«Stesi a terra con le pistole puntate»

Giovedì 8 Dicembre 2016
«Stesi a terra con le pistole puntate»
Rodigino sequestrato per tre ore dalle forze speciali della Polizia a Kiev. Una disavventura che resterà per sempre nella mente di Antonio Monesi, noto imprenditore polesano che martedì si trovava nella capitale ucraina. Quel che più ha spaventato il numero uno della Bellelli Engineering, che è riuscito a mantenere la calma nonostante la situazione critica, è che in un primo momento pensava di trovarsi nel bel mezzo di un attacco terroristico. Monesi si trovava assieme a due amici ucraini e a un algerino con passaporto francese in un ristorante di Kiev, il Shekavica, in una zona centrale della capitale, non in un quartiere periferico.
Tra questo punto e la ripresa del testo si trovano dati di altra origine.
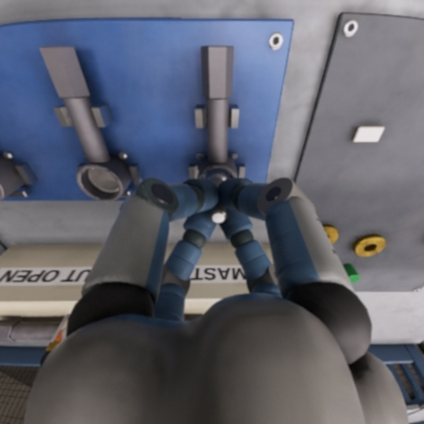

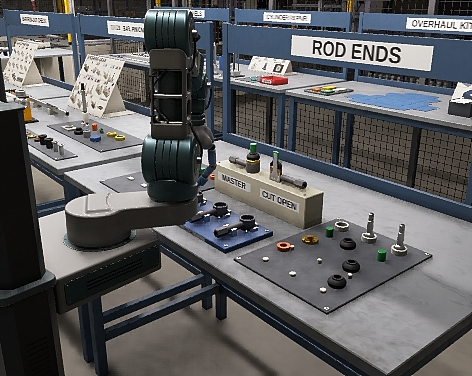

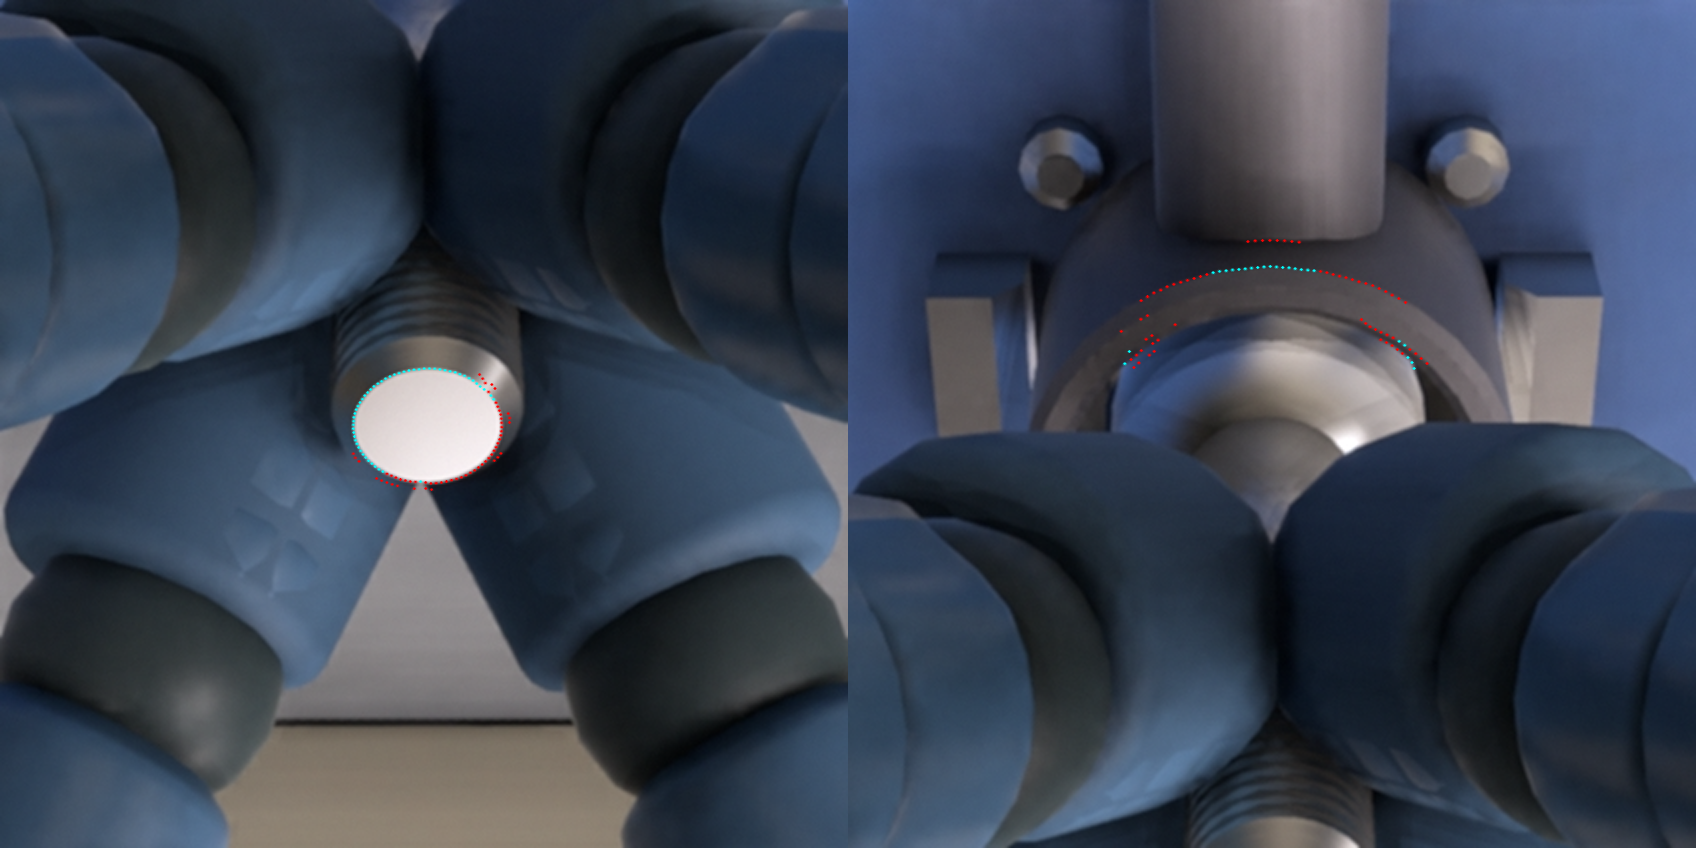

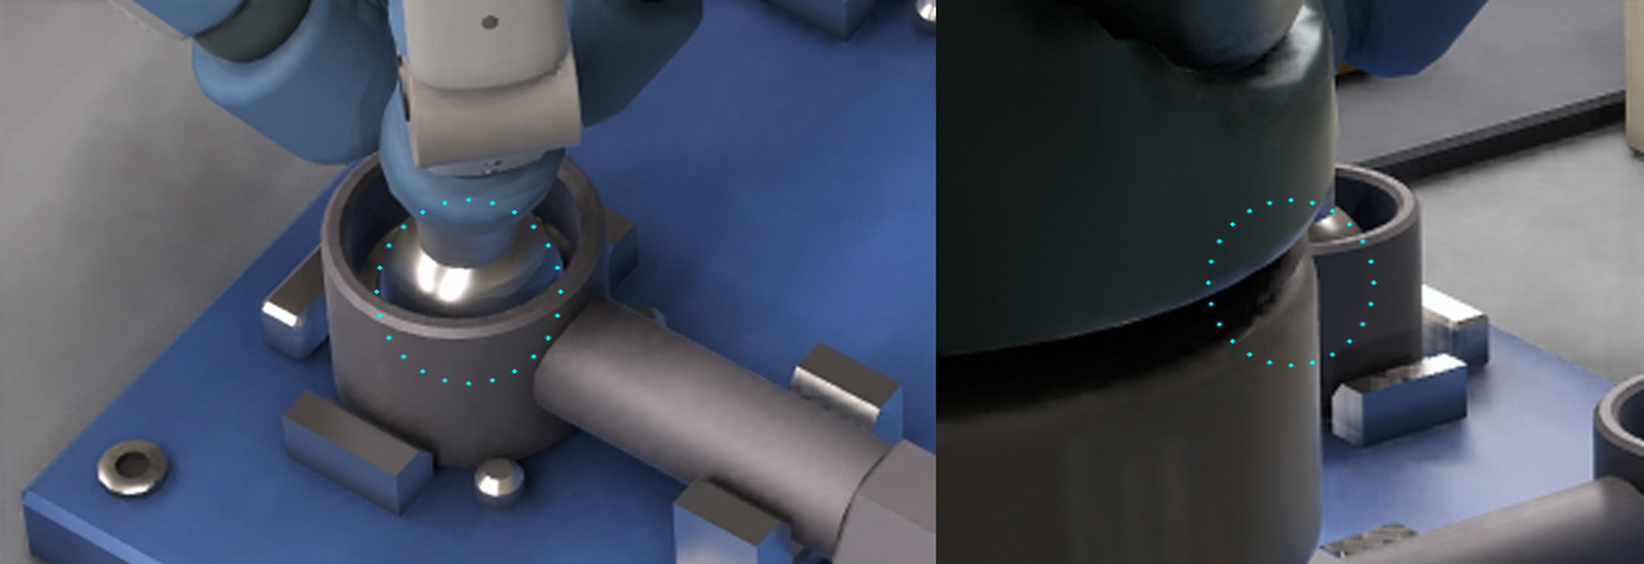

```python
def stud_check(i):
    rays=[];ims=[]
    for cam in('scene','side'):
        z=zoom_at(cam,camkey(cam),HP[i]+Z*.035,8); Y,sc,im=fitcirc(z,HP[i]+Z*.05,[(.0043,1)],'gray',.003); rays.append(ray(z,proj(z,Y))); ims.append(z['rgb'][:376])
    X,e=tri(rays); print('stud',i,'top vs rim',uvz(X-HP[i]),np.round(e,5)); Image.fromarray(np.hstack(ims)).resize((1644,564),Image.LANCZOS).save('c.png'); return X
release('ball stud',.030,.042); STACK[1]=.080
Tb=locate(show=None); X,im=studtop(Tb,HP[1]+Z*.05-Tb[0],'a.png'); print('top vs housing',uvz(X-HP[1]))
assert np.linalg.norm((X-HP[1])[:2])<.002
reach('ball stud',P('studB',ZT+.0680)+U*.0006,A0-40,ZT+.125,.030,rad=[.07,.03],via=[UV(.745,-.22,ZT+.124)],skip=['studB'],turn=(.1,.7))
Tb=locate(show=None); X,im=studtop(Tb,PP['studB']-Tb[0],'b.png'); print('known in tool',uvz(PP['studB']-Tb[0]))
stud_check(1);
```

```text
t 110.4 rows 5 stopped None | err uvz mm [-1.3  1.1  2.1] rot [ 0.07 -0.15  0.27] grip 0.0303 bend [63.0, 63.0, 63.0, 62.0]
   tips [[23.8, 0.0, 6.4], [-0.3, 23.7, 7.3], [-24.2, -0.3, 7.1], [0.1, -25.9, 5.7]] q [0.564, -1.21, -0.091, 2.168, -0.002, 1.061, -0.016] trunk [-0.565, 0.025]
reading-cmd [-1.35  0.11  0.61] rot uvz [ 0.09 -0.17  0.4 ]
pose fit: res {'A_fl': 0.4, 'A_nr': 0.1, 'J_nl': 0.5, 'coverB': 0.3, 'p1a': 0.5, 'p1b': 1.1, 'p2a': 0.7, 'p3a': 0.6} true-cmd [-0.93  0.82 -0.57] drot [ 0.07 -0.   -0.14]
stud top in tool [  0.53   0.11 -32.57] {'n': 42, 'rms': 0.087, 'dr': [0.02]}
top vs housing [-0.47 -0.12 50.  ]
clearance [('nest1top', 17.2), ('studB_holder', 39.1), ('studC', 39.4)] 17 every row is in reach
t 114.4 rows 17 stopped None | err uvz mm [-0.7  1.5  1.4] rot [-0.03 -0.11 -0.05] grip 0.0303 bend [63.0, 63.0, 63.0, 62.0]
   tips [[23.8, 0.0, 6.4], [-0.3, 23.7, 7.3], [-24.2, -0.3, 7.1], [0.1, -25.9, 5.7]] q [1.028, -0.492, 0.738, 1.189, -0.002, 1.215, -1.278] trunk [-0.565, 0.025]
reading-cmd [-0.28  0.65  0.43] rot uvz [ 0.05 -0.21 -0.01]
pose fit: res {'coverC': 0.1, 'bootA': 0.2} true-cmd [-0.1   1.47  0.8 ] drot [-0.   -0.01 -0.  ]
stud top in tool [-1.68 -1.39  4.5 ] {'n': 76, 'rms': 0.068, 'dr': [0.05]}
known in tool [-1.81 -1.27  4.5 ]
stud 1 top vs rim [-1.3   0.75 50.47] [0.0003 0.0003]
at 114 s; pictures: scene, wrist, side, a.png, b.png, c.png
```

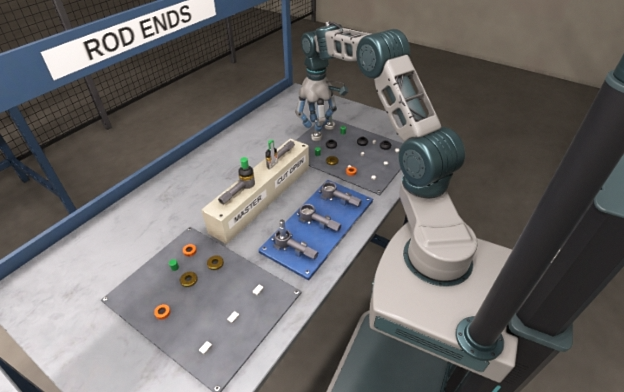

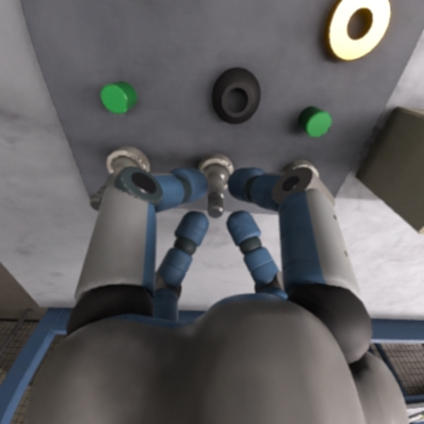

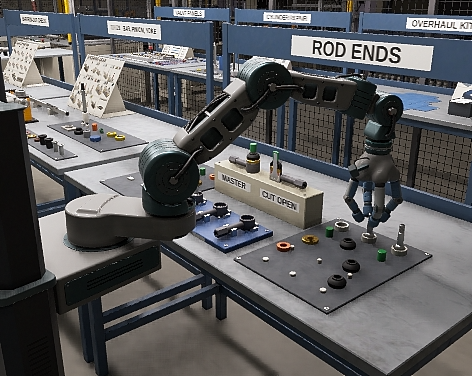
«Eravamo nel bar adiacente al locale dove avevamo consumato una piacevole cena, quando siamo stati letteralmente presi in ostaggio dalla polizia per circa tre ore, senza alcun motivo» racconta l'imprenditore. Il rodigino si trovava nel Paese dell'Est Europa da qualche giorno per motivi di lavoro, che spesso lo spingono all'estero per concludere importanti affari internazionali.
«A un certo punto, mentre stavamo chiacchierando, sono entrati questi uomini completamente vestiti di nero, con il volto coperto da una specie di passamontagna che lasciava intravedere solamente gli occhi. Avevano le pistole puntate e hanno iniziato a urlare. Non conosco il russo, quindi non capivo cosa dicevano, ma ho visto che tutti gli altri avventori si distendevano a terra e così l'ho fatto anch'io».
Momenti di terrore perché «vista la situazione, sapendo che l'Ucraina non è un paese proprio tranquillo, temevo fosse chissà quale milizia armata pronta a fare un attacco - spiega Monesi - Invece, poi, dopo 10 minuti a terra, ci hanno fatto risedere al nostro tavolo e ho potuto vedere dei numeri identificativi sulla divisa. A quel punto ho capito che non erano terroristi e uno dei nostri amici ucraini mi ha spiegato che si trattava di forze speciali della polizia».
Per quale motivo sia avvenuto un blitz così violento, Monesi non lo sa: «Quando è finito tutto mi sono rivolto all'ambasciata italiana. Mi hanno detto che ieri sera (martedì, ndr) c'era una partita di Champions League tra la Dinamo Kiev e Besiktas, una squadra turca, e sono avvenuti dei disordini. Possibile, dunque, che la polizia stesse cercando qualcuno tra i tifosi violenti». Per l'imprenditore polesano, in ogni caso, nulla potrebbe giustificare un trattamento del genere: «Siamo stati presi letteralmente in ostaggio. Ci hanno tenuti prima a terra e poi seduti sulle sedie per tre ore, fino a notte fonda (il blitz è avvenuto intorno a mezzanotte, ndr), ci hanno puntato le pistole addosso e impedito di usare il cellulare, ci hanno sequestrati e tenuti lì contro la nostra volontà, senza volerci nemmeno ascoltare. Hanno fatto finta di non sapere l'inglese».
Per fortuna, però il rodigino era con due madrelingua russi: «A un certo punto siamo riusciti a far capire loro che eravamo stranieri e volevamo parlare con la nostra ambasciata. Ci hanno tenuti lì ancora un po' e poi ci hanno lasciato andare dopo altre proteste racconta l'imprenditore - Non ho perso la lucidità e ho cercato di stare tranquillo, ma sono stati momenti molto difficili».